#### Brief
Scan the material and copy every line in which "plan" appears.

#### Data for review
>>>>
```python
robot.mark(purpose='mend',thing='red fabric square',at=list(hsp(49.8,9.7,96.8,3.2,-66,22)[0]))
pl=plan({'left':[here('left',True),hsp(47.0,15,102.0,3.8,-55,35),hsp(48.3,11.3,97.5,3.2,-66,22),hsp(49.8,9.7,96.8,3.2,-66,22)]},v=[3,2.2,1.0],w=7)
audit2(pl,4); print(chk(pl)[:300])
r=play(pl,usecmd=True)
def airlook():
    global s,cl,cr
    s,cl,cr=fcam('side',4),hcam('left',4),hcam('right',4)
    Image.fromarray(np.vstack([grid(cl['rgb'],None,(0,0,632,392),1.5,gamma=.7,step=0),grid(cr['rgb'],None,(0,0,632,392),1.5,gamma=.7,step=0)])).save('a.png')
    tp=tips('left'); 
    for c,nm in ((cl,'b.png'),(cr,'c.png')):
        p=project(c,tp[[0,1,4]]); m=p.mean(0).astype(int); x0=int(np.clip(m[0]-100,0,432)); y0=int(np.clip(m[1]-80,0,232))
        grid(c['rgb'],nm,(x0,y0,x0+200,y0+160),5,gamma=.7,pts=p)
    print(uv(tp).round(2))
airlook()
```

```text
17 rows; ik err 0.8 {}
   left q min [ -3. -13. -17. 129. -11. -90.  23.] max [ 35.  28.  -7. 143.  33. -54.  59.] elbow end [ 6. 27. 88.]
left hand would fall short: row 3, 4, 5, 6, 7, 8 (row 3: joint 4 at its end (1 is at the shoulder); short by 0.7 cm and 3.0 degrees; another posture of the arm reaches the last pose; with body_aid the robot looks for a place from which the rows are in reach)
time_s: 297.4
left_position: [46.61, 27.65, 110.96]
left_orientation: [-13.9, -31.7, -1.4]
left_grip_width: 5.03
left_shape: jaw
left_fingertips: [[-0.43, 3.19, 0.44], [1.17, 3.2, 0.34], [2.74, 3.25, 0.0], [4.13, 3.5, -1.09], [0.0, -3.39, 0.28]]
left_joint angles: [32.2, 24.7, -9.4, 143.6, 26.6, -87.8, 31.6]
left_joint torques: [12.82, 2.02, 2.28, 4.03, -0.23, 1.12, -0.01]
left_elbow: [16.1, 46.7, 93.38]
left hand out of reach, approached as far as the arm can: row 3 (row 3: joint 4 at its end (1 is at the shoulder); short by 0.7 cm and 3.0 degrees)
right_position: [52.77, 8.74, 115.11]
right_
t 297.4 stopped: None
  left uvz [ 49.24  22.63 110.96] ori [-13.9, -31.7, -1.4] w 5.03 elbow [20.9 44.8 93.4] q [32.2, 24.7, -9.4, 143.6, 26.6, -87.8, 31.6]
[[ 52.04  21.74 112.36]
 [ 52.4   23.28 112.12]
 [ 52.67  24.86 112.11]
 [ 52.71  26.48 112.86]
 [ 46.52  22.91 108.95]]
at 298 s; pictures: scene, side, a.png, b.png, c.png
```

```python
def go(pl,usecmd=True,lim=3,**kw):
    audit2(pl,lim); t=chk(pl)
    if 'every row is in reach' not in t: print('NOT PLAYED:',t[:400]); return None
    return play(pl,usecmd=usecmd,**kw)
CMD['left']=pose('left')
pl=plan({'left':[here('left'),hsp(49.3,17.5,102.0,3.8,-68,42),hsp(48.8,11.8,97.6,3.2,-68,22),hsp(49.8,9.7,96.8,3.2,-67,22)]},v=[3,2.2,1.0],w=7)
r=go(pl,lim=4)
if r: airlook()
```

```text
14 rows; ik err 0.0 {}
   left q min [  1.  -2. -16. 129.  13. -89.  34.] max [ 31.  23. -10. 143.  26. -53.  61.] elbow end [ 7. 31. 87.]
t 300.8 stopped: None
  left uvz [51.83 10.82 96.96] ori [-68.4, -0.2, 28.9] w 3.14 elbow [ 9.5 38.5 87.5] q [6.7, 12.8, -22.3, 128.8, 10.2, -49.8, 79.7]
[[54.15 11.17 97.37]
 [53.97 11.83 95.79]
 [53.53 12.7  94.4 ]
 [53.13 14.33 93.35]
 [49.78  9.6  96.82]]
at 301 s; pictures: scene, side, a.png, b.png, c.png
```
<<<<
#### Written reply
pl=plan({'left':[here('left',True),hsp(47.0,15,102.0,3.8,-55,35),hsp(48.3,11.3,97.5,3.2,-66,22),hsp(49.8,9.7,96.8,3.2,-66,22)]},v=[3,2.2,1.0],w=7)
pl=plan({'left':[here('left'),hsp(49.3,17.5,102.0,3.8,-68,42),hsp(48.8,11.8,97.6,3.2,-68,22),hsp(49.8,9.7,96.8,3.2,-67,22)]},v=[3,2.2,1.0],w=7)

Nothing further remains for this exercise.